Posted by: Steve Jobs at October 12, 2004 08:33 PM


But, unless you were planning to stop buying music piece-by-piece, you'll be spending money in the future on music anyway. And I, for one, have no such plans. So, I don't see how the "when I stop paying all the music goes away" has much merit in the real world. But the other arguments I list in my post do have merit in the real world.

Posted by: Gary Robinson at October 13, 2004 06:16 AM

February 3, 2005 in Music, Web/Tech | Permalink | Comments (9)

February 01, 2005

MP3Beamer

Michael Robertson's Michael's Minutes contains the following interesting tidbit today, point 4 among other points:

4 - MP3beamer After a three-year hiatus from the digital music business, I'm announcing that I'm back with a new company called MP3tunes. At the Summit, I'll be demoing a couple of music-related products from MP3tunes that carry on many of the principles that encompassed my experience with MP3.com. I'll be demoing a new product called MP3beamer, which I'm very excited about.
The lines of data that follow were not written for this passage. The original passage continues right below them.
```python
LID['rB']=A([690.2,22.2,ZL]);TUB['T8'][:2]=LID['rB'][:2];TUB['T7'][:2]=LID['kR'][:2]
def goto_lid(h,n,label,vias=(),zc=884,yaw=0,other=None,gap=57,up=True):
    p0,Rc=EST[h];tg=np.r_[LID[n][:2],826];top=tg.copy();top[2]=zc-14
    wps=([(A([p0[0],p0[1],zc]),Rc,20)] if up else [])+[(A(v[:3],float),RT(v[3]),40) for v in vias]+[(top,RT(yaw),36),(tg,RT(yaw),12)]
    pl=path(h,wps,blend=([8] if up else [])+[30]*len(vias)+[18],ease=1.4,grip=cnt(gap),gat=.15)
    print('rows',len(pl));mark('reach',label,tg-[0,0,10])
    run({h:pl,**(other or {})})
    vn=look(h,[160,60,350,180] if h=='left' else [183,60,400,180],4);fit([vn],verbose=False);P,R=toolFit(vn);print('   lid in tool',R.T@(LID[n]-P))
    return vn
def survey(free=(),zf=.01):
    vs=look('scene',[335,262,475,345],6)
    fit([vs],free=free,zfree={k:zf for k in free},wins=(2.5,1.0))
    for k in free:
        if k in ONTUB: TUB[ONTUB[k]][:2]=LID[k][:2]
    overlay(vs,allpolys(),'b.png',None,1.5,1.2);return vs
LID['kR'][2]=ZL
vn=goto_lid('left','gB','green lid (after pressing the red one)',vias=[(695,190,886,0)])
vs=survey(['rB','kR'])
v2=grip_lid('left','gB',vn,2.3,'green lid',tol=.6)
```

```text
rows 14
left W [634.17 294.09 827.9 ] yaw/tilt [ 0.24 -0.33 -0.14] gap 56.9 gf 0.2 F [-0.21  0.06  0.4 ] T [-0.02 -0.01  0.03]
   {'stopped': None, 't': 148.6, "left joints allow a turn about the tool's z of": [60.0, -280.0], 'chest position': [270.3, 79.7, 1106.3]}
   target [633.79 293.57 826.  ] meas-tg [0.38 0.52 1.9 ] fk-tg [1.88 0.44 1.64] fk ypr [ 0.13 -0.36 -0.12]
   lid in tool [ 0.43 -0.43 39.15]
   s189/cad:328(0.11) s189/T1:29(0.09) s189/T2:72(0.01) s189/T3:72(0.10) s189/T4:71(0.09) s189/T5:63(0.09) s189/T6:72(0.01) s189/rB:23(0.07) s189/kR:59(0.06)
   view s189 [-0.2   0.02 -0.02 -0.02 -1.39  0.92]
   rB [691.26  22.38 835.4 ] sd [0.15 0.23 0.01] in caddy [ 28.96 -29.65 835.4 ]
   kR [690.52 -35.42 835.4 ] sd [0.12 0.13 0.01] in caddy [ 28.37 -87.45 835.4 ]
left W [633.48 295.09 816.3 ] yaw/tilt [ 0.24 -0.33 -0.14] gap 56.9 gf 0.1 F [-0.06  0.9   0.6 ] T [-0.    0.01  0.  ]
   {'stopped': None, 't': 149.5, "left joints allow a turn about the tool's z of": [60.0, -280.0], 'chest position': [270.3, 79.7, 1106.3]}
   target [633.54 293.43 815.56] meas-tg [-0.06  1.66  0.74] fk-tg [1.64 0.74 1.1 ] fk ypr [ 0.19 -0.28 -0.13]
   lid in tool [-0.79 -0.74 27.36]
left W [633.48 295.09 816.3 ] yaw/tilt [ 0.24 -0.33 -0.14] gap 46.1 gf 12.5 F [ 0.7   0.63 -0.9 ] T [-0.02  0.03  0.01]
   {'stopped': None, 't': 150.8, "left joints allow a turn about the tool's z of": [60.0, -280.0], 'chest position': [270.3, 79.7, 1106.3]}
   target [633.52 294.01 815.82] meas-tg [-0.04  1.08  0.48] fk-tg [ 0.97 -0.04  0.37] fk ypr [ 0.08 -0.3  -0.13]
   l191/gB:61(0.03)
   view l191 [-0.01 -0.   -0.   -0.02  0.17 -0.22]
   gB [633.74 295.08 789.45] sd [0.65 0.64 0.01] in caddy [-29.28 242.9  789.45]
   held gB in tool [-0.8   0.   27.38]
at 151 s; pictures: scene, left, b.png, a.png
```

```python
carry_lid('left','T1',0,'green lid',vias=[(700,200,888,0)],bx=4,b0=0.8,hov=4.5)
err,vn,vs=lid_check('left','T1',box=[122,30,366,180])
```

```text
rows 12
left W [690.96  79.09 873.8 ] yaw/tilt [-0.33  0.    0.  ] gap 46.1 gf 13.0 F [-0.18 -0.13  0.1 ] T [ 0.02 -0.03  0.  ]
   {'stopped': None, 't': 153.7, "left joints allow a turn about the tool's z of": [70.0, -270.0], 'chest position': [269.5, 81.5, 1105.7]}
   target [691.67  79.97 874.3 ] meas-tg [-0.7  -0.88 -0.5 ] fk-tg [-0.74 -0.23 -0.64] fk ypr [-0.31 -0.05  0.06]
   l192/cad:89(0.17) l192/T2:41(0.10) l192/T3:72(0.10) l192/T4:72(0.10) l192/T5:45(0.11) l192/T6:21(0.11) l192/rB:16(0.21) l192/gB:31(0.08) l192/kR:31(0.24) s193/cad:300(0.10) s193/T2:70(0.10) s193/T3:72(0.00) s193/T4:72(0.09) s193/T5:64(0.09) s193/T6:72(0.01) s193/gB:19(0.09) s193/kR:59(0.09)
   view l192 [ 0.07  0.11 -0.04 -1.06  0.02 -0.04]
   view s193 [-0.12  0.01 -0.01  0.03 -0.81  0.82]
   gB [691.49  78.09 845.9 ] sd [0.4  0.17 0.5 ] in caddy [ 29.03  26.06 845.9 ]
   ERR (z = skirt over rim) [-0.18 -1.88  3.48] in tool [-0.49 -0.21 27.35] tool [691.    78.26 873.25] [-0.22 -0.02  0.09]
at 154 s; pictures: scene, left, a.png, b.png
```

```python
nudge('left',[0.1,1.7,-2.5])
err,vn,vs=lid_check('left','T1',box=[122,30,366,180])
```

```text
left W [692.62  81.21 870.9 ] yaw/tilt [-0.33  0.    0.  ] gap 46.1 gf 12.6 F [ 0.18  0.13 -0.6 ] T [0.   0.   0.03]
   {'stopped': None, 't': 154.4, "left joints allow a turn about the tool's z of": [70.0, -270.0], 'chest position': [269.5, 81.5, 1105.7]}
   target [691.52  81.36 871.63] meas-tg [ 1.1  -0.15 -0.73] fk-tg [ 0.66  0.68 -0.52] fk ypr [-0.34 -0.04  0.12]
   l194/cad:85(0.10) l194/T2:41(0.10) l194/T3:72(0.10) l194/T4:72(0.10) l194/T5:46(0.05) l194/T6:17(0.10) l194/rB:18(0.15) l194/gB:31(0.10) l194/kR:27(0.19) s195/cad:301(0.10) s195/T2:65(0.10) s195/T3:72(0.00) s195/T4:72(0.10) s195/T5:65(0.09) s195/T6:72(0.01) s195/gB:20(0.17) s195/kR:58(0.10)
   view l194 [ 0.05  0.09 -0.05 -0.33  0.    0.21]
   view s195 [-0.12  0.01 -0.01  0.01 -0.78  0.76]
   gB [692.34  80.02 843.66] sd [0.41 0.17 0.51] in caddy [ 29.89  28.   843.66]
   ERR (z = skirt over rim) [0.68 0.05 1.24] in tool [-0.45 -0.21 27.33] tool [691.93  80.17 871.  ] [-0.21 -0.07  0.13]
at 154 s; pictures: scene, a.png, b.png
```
Hmm... Google doesn't bring up a lot of hits for MP3Beamer today. Actually it brings up 2 right now, neither of which successfully loads in my browser.

Update 1: As of Thursday there are two more hits: this blog and the original announcement on the Linspire site.

Update 2: A commenter suggested I look at MP3Tunes.com, and there is indeed more info there. MP3Beamer isn't directly mentioned, but one would assume that that's the new service it refers to, to be announced at the Desktop Summit. The Desktop Summit begins February 9. That will be their first service. Their overall plans include a "hardware device, software products and an online music store."